DI QUELLA REGIONE NEL SUD-OVEST BAYROU È ED È STATO PER OLTRE 40 ANNI L’UOMO POLITICO DI RIFERIMENTO. POTEVA IGNORARE GLI ABUSI, LUI CHE HA MANDATO I SUOI FIGLI IN QUELLA SCUOLA, LUI CHE È SPOSATO A UNA DONNA CHE VI INSEGNAVA IL CATECHISMO?

Il caso Bétharram, ovvero gli abusi fisici e sessuali durati decenni e denunciati da oltre 200 ex allievi del collegio cattolico dei Pirenei, diventa uno scontro politico attorno alla figura di François Bayrou, premier della Francia ed ex ministro dell’Istruzione. Di quella regione nel Sud-ovest Bayrou è ed è stato per oltre quarant’anni l’uomo politico di riferimento. Poteva ignorare gli abusi?
Poteva non sapere, lui che ha mandato i suoi figli in quella scuola, lui che è sposato a una donna che vi insegnava il catechismo, che i suoi conterranei per anni hanno detto ai «se non stai bravo ti mando a Bétharram»? Per oltre cinque ore e mezza Bayrou è stato interrogato, martedì, dalla commissione d’inchiesta dell’Assemblea nazionale formata da due relatori, l’ insoumis (la sinistra radicale di Jean-Luc Mèlenchon) Paul Vannier, parte dell’opposizione, e la macronista alleata di Bayrou, Violette Spillebout.
E ora il mondo politico si divide anche su questo: da una parte Vannier e gli insoumis , che giudicano Bayrou evasivo e bugiardo, parte di quell’omertà che ha permesso a sacerdoti e assistenti laici della scuola cattolica di abusare dei ragazzini; dall’altra il resto dei deputati, dal socialista François Hollande ai lepenisti, che trattano Vannier come un inquisitore e paragonano l’audizione di Bayrou a un processo staliniano.
E torna in primo piano il celebre gesto di cui François Bayrou, una vita da insegnante e ministro, profilo anche fisico da bonario notabile di provincia, si rese protagonista nel lontano 2002: uno schiaffo, anzi a dire il vero poco più di un buffetto, allungato a Yacine, un undicenne che in piazza a Strasburgo stava cercando di rubargli il portafoglio. «Tu non mi metti le mani in tasca», disse Bayrou davanti alle telecamere, assestando lo scappellotto.
Quel giorno Bayrou era in campagna elettorale per l’Eliseo, non vinse ma di sicuro non perse voti, secondo l’interpretazione comune e la sensibilità «quando ci vuole ci vuole» che allora era poco contrastata. Nel frattempo, Yacine è diventato un delinquente abituale, condannato più volte per furti e traffico di droga.
Bayrou è diventato premier, ma quello schiaffetto oggi sembra meno banale.

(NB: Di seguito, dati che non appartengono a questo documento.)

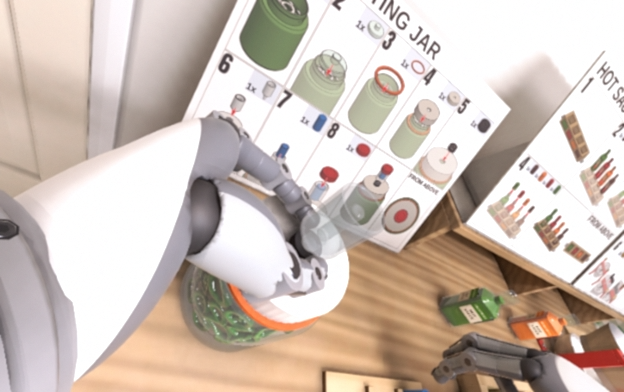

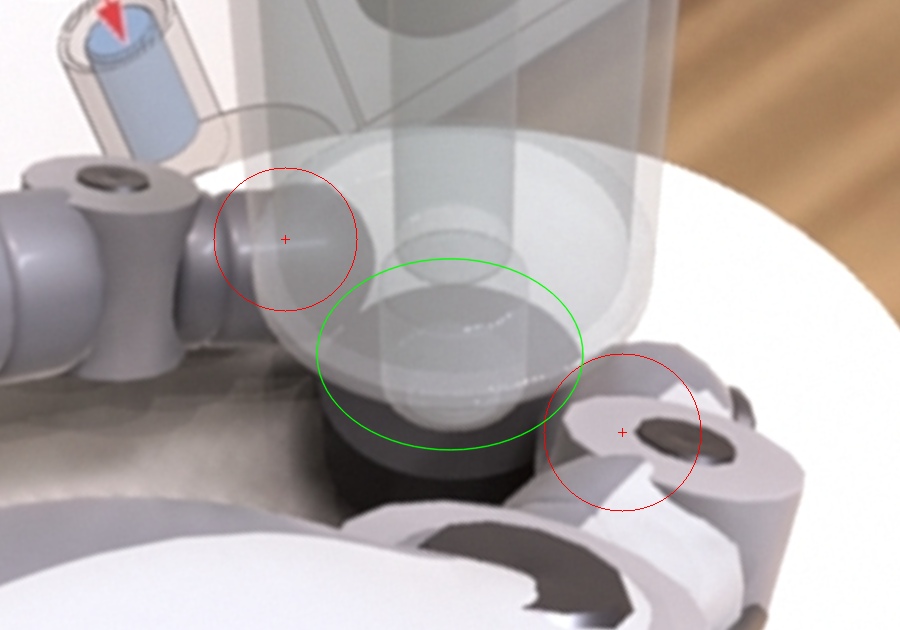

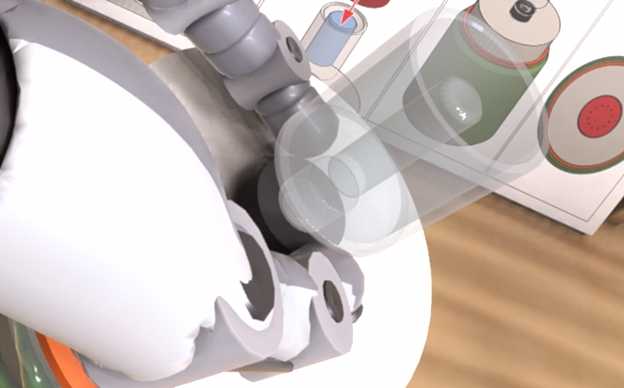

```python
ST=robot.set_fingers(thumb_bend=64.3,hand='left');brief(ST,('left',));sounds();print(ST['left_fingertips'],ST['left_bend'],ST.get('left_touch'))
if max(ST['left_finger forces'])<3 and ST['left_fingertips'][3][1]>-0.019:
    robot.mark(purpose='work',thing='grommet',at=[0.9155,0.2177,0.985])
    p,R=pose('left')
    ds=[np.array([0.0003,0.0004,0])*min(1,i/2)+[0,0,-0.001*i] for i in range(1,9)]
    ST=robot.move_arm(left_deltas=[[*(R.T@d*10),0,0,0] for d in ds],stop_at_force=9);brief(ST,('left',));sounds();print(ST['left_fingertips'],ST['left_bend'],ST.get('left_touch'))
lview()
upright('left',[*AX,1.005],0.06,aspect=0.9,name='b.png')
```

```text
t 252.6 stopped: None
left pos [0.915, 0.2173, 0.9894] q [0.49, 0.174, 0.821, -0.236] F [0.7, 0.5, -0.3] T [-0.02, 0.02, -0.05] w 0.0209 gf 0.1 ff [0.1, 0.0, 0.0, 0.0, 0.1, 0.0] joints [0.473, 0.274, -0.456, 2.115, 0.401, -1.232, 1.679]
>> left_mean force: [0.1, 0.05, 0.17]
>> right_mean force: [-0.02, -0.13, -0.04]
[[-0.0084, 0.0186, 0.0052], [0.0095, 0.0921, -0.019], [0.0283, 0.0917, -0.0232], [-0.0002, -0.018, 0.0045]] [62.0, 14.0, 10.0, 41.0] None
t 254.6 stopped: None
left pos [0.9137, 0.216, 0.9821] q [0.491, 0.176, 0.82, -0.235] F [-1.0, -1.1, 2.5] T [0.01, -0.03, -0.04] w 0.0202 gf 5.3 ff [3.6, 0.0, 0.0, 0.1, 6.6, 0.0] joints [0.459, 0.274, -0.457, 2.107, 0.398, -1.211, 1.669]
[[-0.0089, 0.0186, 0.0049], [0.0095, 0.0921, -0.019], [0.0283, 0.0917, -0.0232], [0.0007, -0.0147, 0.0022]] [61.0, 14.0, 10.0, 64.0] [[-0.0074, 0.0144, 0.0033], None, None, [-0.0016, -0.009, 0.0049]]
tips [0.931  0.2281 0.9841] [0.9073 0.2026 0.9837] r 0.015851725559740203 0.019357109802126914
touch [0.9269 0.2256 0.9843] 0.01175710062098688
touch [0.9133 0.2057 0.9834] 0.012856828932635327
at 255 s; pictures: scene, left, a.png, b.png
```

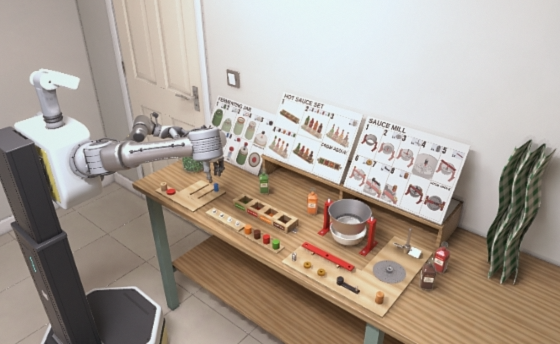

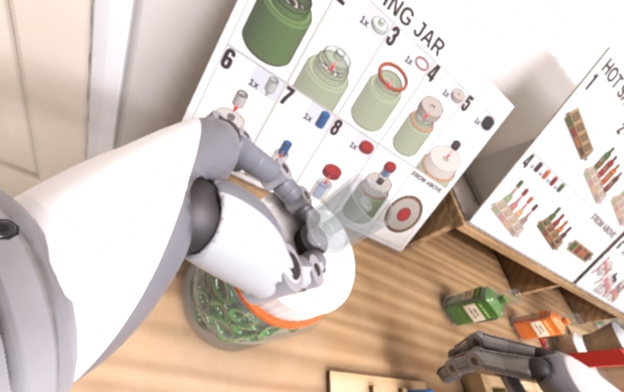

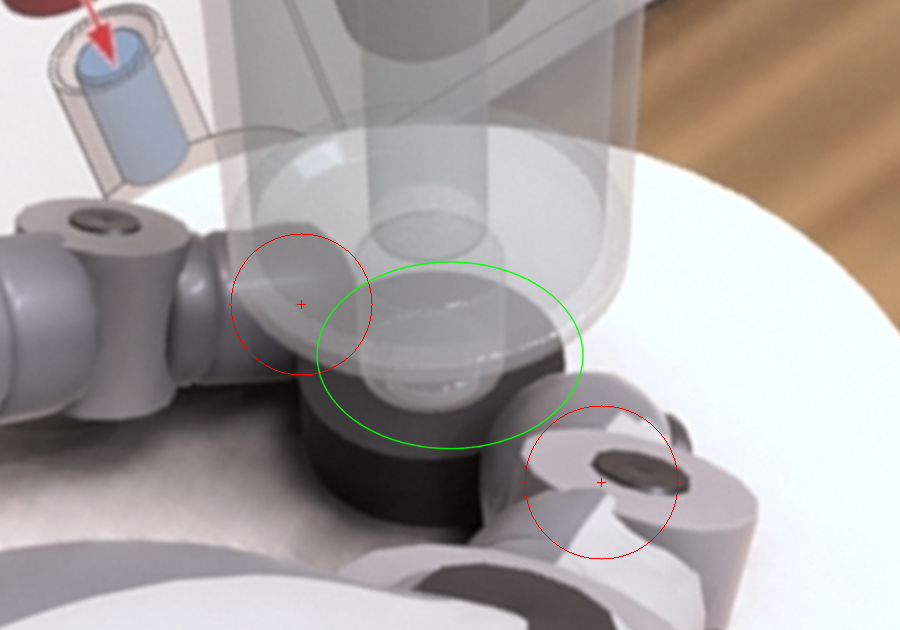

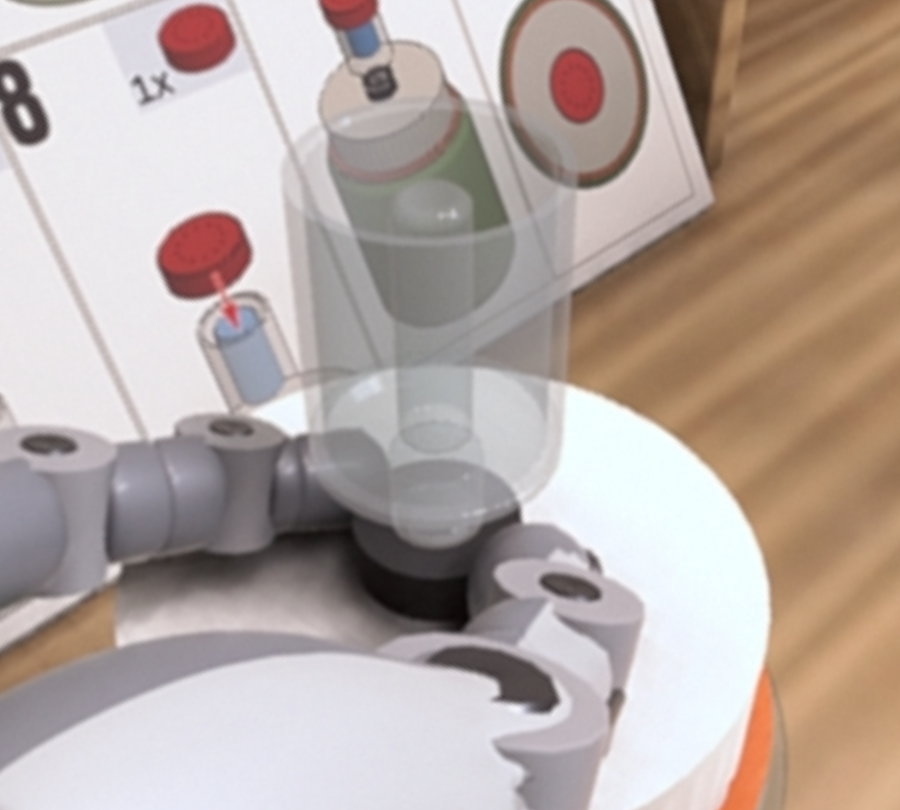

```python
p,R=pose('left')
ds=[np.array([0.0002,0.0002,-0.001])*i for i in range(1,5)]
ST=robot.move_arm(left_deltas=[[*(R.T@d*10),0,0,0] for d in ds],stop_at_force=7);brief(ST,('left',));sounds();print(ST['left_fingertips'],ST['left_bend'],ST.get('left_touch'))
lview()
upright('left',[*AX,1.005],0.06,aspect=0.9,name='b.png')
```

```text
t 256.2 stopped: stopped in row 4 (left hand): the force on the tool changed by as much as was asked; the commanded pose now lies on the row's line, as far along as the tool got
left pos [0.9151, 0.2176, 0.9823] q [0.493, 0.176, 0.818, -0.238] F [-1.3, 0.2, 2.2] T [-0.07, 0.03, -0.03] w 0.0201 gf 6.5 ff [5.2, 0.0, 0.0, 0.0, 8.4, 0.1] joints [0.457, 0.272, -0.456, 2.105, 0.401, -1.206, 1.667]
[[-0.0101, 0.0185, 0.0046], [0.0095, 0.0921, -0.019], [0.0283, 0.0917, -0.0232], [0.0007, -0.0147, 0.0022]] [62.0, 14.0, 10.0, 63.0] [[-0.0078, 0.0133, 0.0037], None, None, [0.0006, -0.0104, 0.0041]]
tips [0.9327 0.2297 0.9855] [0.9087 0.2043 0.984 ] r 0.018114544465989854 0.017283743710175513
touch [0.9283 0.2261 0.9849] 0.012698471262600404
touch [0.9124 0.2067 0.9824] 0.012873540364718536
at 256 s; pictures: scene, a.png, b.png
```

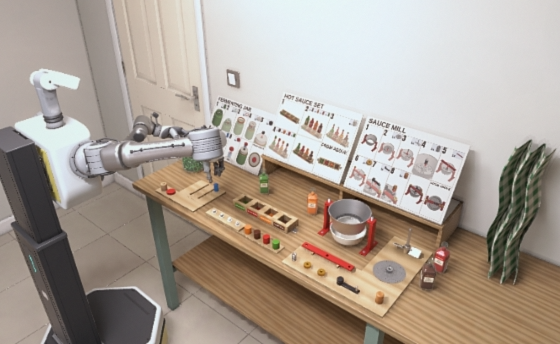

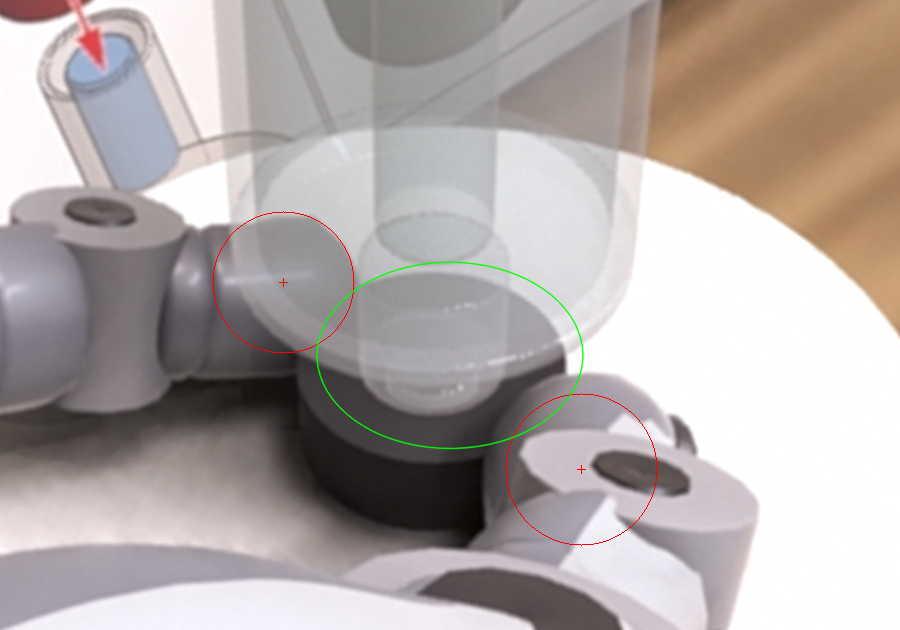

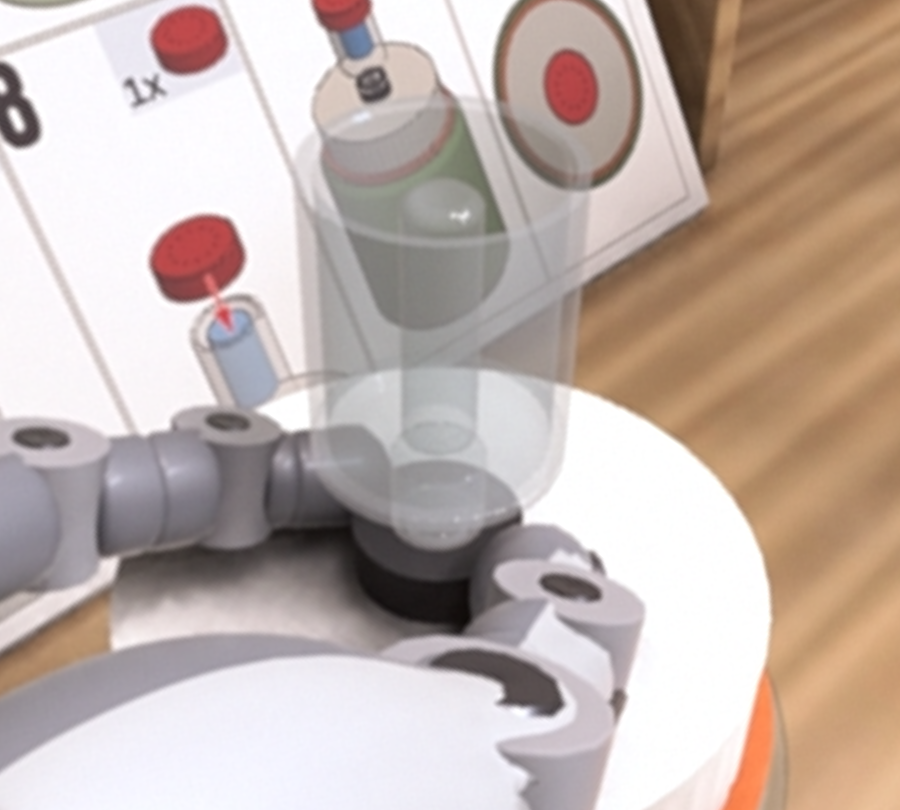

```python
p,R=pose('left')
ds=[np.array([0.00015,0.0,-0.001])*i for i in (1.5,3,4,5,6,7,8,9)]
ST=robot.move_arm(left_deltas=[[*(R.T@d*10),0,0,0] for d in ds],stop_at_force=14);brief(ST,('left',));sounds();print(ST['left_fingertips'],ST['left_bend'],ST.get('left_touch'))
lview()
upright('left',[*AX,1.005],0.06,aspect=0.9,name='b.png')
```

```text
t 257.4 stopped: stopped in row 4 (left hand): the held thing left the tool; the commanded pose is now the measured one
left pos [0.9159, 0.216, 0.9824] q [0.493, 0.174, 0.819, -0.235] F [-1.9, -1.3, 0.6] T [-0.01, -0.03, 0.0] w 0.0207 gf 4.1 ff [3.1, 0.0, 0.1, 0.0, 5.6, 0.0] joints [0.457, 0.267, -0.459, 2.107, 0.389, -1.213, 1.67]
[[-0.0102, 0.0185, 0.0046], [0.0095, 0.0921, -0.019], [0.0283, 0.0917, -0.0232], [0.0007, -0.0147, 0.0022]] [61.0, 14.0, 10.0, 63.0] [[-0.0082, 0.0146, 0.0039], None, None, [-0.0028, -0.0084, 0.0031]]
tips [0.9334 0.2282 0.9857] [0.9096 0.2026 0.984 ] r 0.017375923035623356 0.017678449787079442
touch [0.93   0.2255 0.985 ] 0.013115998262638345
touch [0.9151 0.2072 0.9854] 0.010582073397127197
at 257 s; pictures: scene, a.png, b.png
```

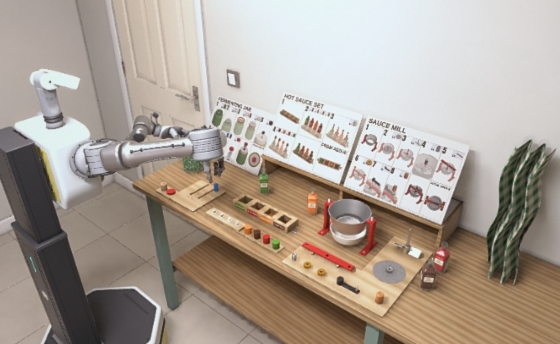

Almeno per il severo Vannier, che durante l’audizione non ha mancato di rinfacciarglielo: «Vorrei chiederle del suo rapporto con la violenza sui
bambini», ha esordito, «e la concezione educativa dello schiaffo che lei sembra difendere ancora oggi». Secondo questa logica, sarebbe questo il motivo di fondo, la noncuranza quanto all’allungare le mani, che avrebbe portato Bayrou a non fare nulla nei decenni di violenze a carico di centinaia di ragazzi, sua figlia compresa.
Il premier ha risposto indignato: «Quello che lei dice è un’assurdità. Non era affatto uno schiaffo violento, era lo scappellotto di un padre. E credo che molti qui, se sono onesti, potranno ammettere di avere fatto lo stesso almeno una volta nella vita».
La posizione del premier è debole politicamente — non ha una vera maggioranza a sostenerlo — e certo non esce rafforzata dalle indagini e dalle audizioni che continuano.